OSA Newsline -- February 18, 2020

We wish all a good Presidents Day holiday on Monday.

At our negotiation session last week, the City ploughed on with detailed discussion of how the contract will effect all of our various titles. Now, that was valuable, but we were actually more interested in how much longer will this process take?

To our satisfaction, the City does seem willing to speed matters up. Deputy Commissioner Lake reported that she is trying to schedule two or three meetings for this March. She did recite the difficulties she has been having getting all of the management negotiating team to the table.

We can be sympathetic to those difficulties. However, the best we can do is to reaffirm our offer for our side to show up days, nights or weekends - if that would help at all. Still, we do like their new desire to complete the process. Let's hope for the best.
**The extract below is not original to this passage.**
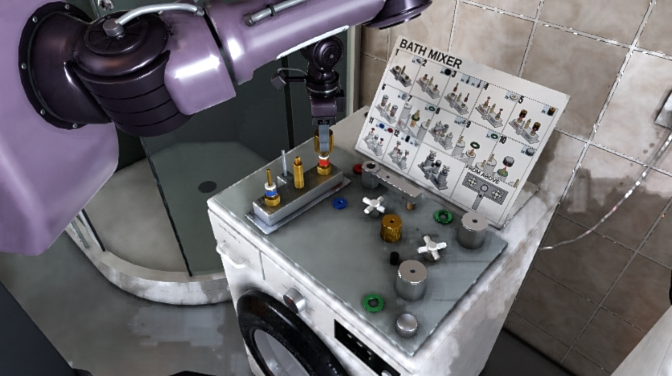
Early reports from the Administrative Staff Analyst exam are unfortunate. The exam was too long for the time allowed, and one or more of the questions may have been incomplete and have had no answer at all. Still others report that some of the questions were opinionated rather than objective.

Ouch. No problem except for the distress caused to the test takers.

All candidates can and should register for the protest session so the exam flaws can be pointed out and, hopefully, somewhat corrected.

Members also must remember that this is a competitive exam and if you did not have enough time, probably neither did your fellow candidates.

At the end, DCAS will need enough successful candidates to meet agency needs. Thus, if there are widespread failures, DCAS may decide to curve the exam scores so more candidates score as passing.

But, please, in the meantime, do protest.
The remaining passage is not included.